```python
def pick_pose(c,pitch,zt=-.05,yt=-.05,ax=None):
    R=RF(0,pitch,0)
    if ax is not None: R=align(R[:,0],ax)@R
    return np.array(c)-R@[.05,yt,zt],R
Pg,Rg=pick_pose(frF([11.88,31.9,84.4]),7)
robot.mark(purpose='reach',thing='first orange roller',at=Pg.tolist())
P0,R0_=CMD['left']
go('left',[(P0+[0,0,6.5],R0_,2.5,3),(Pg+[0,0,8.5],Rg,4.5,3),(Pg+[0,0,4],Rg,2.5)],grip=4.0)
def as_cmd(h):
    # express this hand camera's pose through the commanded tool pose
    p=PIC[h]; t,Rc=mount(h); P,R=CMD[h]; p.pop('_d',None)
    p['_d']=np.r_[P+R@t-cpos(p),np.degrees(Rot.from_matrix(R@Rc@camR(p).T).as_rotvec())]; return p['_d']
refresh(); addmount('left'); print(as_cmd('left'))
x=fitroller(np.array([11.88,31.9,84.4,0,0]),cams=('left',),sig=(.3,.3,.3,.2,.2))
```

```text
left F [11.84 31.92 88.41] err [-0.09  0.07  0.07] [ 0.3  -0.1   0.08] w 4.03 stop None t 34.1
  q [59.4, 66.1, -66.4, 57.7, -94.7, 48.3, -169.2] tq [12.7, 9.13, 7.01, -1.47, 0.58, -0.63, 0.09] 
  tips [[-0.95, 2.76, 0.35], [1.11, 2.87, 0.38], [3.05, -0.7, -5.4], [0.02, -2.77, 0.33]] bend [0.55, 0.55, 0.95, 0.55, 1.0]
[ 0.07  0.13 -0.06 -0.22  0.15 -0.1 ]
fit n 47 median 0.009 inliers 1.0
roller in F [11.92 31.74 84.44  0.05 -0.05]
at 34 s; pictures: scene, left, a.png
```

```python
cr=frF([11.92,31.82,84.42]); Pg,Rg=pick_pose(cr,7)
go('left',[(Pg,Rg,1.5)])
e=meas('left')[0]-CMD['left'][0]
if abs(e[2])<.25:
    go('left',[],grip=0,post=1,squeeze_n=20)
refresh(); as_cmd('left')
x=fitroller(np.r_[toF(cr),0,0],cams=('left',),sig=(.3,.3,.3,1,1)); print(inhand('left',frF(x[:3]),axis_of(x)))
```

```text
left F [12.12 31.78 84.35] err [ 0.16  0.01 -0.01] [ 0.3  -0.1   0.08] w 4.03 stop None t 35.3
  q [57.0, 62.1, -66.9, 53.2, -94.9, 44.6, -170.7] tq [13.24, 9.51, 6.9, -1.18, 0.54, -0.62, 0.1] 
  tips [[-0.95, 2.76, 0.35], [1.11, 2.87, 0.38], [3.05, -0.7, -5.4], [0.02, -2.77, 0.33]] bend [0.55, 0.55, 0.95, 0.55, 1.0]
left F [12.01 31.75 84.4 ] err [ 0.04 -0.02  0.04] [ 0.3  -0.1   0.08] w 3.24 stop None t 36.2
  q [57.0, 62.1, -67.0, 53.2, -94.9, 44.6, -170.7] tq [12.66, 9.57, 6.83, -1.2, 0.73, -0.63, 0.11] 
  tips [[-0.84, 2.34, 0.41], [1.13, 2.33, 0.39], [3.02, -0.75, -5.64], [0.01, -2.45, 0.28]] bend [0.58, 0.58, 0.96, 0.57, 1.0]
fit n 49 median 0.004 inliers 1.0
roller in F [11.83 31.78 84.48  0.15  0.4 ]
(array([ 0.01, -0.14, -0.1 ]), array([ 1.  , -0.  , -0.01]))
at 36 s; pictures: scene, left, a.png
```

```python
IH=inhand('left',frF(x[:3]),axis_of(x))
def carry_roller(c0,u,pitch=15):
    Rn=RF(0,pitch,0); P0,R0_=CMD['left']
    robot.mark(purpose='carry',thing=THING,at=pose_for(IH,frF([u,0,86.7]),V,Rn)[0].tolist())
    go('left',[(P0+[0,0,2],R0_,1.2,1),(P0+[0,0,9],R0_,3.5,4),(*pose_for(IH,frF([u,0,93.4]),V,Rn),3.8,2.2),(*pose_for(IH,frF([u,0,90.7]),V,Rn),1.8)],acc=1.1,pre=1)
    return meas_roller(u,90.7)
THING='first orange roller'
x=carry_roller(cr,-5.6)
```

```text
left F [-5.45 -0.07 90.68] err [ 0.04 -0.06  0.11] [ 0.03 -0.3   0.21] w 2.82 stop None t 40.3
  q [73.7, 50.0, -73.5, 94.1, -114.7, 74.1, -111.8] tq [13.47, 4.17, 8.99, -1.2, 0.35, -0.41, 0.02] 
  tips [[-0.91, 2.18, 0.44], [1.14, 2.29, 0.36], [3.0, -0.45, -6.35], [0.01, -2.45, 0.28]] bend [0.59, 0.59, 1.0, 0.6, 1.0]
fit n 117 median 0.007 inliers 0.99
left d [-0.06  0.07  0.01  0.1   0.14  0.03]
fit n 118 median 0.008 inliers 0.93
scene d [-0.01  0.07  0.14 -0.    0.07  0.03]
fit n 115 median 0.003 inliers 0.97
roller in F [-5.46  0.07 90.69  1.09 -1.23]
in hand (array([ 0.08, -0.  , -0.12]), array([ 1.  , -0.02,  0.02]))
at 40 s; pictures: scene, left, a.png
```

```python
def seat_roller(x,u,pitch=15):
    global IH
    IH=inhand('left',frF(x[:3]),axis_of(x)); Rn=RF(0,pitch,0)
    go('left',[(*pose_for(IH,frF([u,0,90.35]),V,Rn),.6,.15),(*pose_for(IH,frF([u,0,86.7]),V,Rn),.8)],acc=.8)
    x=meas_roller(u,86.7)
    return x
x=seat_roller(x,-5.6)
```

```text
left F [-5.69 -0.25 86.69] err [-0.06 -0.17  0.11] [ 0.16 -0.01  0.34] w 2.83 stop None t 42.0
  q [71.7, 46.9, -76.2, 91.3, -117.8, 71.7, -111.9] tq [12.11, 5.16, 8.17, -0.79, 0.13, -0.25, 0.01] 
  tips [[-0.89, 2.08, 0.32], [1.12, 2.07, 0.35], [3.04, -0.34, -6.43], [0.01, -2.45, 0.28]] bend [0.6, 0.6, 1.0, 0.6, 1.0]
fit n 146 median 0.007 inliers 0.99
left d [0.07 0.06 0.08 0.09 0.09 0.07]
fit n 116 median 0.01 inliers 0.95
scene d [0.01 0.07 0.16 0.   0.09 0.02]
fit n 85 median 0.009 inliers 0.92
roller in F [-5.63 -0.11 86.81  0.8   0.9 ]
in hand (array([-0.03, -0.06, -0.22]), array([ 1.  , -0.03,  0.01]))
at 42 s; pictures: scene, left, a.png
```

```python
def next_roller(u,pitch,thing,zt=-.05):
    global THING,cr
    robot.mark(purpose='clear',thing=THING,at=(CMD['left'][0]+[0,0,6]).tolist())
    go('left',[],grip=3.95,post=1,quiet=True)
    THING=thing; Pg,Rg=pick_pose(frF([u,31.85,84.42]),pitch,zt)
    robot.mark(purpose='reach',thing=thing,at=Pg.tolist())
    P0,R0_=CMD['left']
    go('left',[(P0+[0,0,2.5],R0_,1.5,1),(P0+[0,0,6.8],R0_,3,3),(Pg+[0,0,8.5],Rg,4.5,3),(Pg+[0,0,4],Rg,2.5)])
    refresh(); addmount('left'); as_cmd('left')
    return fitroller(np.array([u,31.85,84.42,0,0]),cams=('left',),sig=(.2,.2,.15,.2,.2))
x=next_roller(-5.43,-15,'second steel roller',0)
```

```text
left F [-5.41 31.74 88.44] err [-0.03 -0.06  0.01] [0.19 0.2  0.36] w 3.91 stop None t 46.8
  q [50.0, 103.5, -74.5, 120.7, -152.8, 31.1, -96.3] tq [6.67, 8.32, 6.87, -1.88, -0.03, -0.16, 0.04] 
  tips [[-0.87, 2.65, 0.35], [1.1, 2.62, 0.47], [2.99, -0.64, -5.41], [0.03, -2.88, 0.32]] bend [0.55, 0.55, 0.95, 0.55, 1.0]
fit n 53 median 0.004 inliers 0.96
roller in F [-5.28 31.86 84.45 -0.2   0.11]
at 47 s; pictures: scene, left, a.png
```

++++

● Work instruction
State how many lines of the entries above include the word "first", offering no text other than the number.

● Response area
2